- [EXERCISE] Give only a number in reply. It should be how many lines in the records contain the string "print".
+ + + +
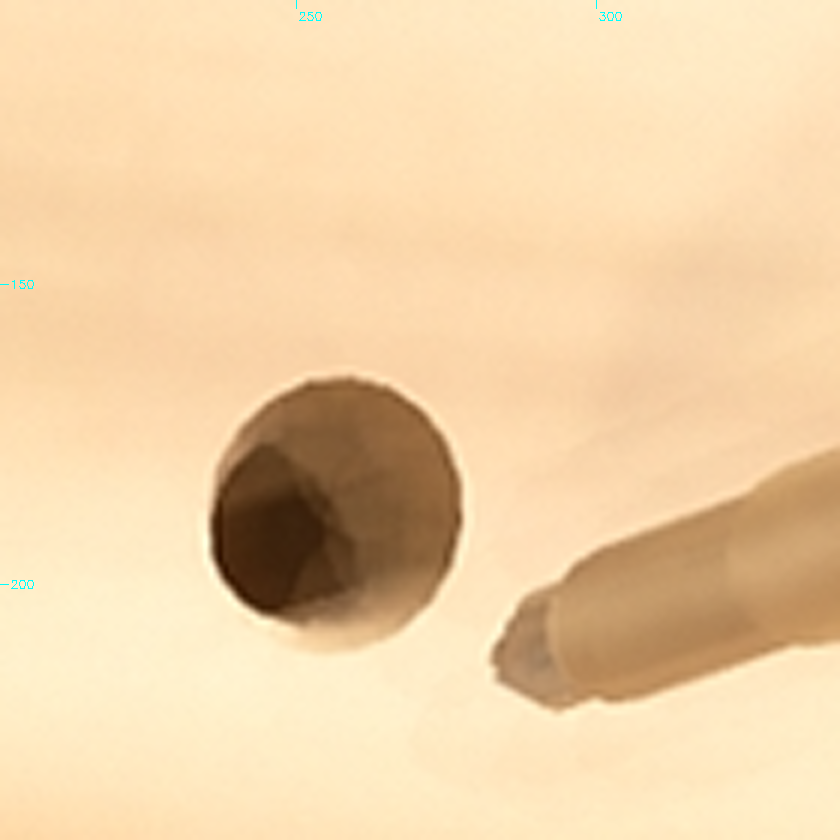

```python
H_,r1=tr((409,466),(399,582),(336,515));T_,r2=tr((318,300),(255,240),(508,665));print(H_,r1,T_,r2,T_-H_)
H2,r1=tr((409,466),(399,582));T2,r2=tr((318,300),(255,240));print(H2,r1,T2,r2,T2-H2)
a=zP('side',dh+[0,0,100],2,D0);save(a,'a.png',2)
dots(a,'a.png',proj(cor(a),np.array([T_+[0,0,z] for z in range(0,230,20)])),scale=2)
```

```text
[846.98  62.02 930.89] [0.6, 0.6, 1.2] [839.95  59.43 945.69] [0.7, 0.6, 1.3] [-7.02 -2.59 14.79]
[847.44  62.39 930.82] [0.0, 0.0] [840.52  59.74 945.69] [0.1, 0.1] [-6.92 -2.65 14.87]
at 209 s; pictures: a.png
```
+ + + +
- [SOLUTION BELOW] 2